How to import a CSV file into Swiftflip

Move existing flashcards into Swiftflip from a CSV file exported from Quizlet, Notion, a spreadsheet or another flashcard app.

Many flashcard apps and spreadsheets can export to CSV. Swiftflip reads CSV files directly, so you do not have to retype anything to bring an existing collection over.

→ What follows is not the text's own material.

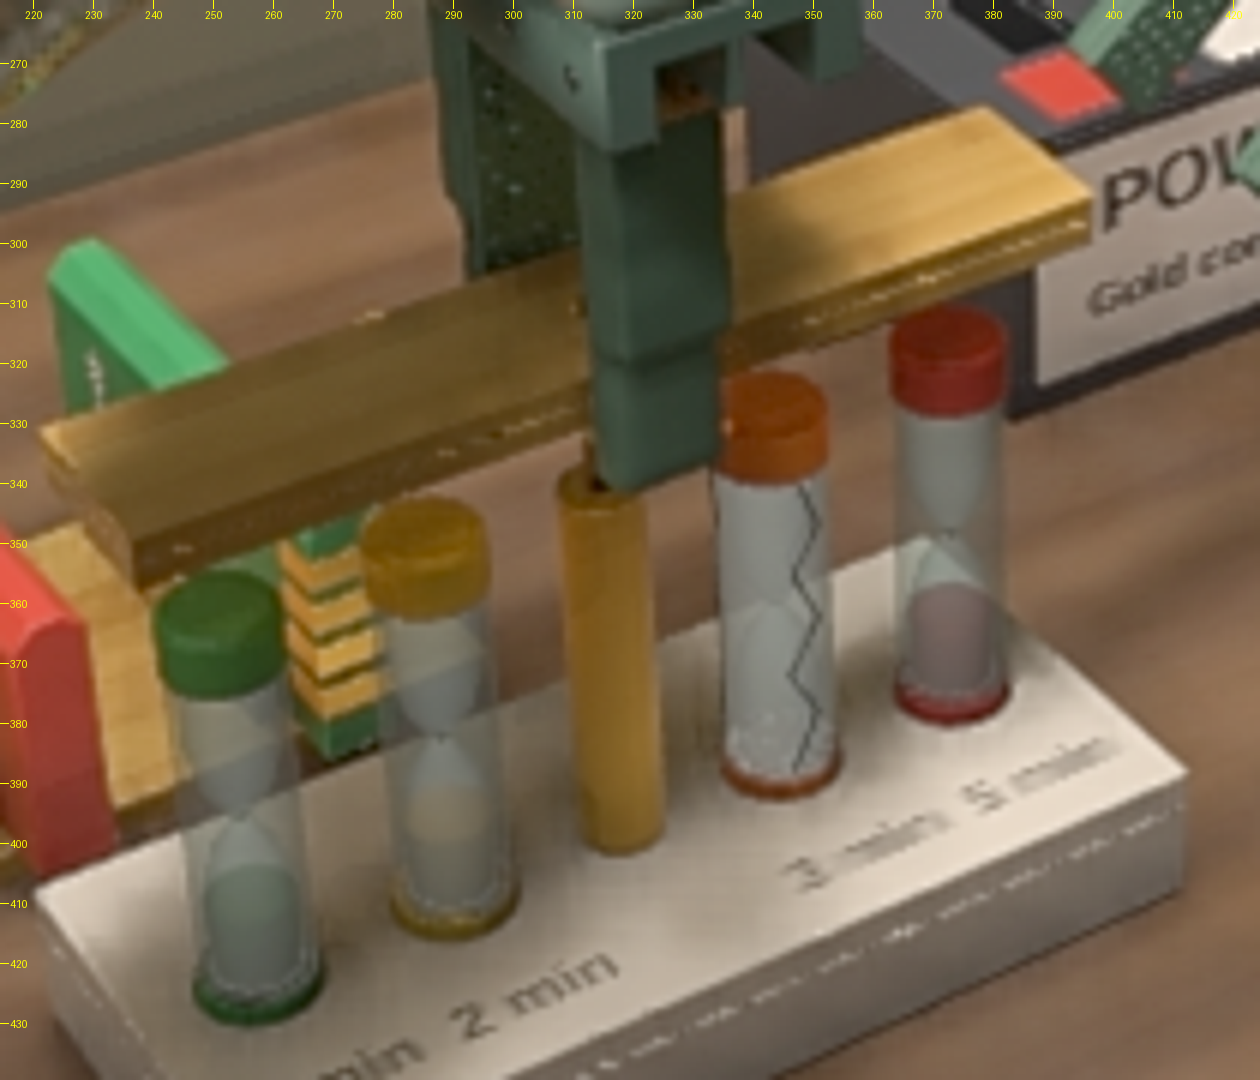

This guide walks through preparing the file, importing it and verifying the result.

Prepare your CSV file

A CSV file Swiftflip can import has at minimum two columns:

  • the first column is the front of each card
  • the second column is the back of each card

Optional columns can include tags or deck names if you have them. Empty rows are skipped.

A small example:

front,back
hola,hello
gracias,thank you
por favor,please

Save the file as UTF-8 to keep accented characters and other non-ASCII text intact. Most apps and spreadsheets do this by default.

Open Import in Swiftflip

On iPhone or iPad, tap + and choose Import. On Mac, use File → Import. Pick your CSV file from the file picker.

The import screen showing decks selected and ready to import
Choose a destination deck for the imported cards.

Swiftflip shows a preview of the cards it found. Pick a destination deck or let the app create a new one named after the file.

Tips for clean imports

  • One idea per row. A CSV row becomes a single card. Lump multiple ideas together and the card becomes hard to recall.
  • Quote fields with commas. If a card front or back contains a comma, wrap the field in double quotes.
  • Keep the header row simple. Swiftflip expects the first column to be the front and the second to be the back. Extra columns are kept as data but do not become extra fields.
  • Preview before importing. The preview screen lets you spot encoding issues or empty rows before you commit.

Verify the result

Open the destination deck after import and skim a few cards. Spaced repetition starts the next time you practice. The imported cards behave the same way as cards you create by hand.

If you have an Anki collection too, the same Import flow accepts .apkg and .colpkg files. The Anki import page covers that workflow in more detail.